A real kicker is the less-oft-considered issue. Exactly whose sermon is it? Forget about the issues of intellectual property and ethics. Who’s really in the pulpit? Obviously it’s the preacher. But in the case of the borrowed sermon, the preacher is merely the vehicle for another’s preaching. Granted, he made the choice, such as it was, of a particular sermon to deliver. Yet the theology of that sermon is driven, not by the sermon-deliverer, but by the sermon writer. Practically speaking, for the Lutheran pastor to preach a Methodist’s sermon is tantamount to inviting that Methodist preacher to step into that Lutheran pulpit. And while I’m quite certain that most Lutheran preachers would not think of pulling a move like that, they functionally do just that on a regular basis.
One guy’s opinion?
I write this from a certain perspective.
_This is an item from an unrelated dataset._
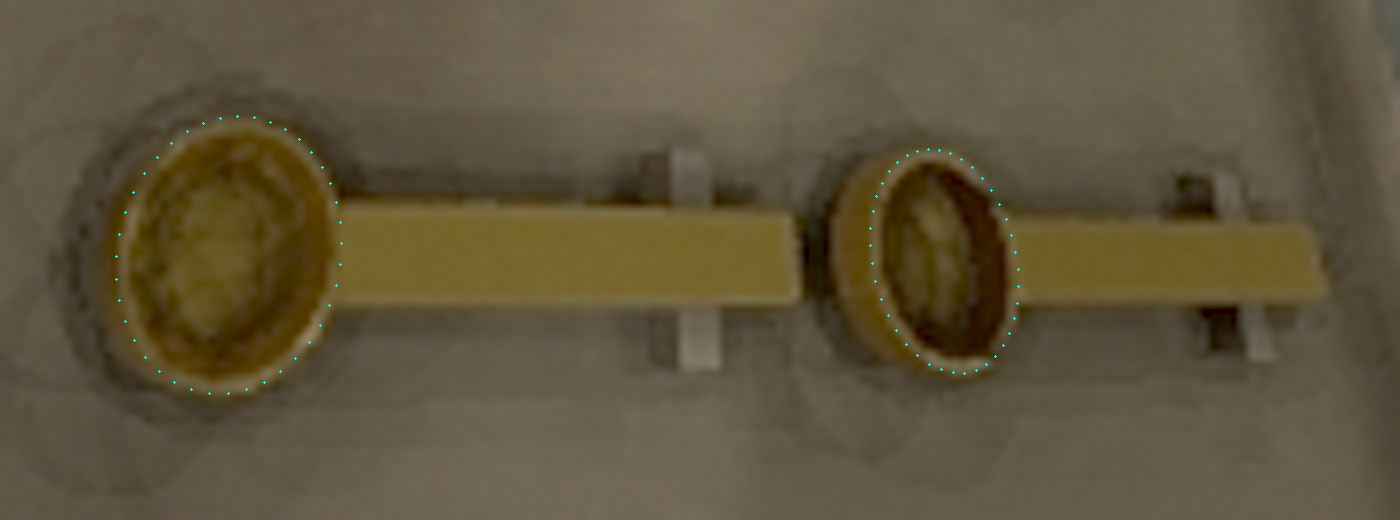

I am a pastor writing about pastoral practice. I know where I stand on this. (I write this entire post cautiously, as I am dangerously close to flogging a dead horse by broaching the subject again.) I’m honestly interested in hearing others’ opinions. I’ve obviously heard some–those of my opponents in this. What say you?
Clergy, have you encountered this? What has your response been? Were you to encounter this, either again or for the first time, how might you respond? Would you respond?
Lay persons, what say you? What might your reaction be were you to learn your pastor didn’t write his own sermons? Have you had such experiences? Care to share?
Is it a prevalent problem, or am I just that lucky to have stumbled upon it? Are we due for an American Visitation? Is it something that circuit counselors would be willing to address? Districts? Synod in Convention?
As always, thanks for your comments.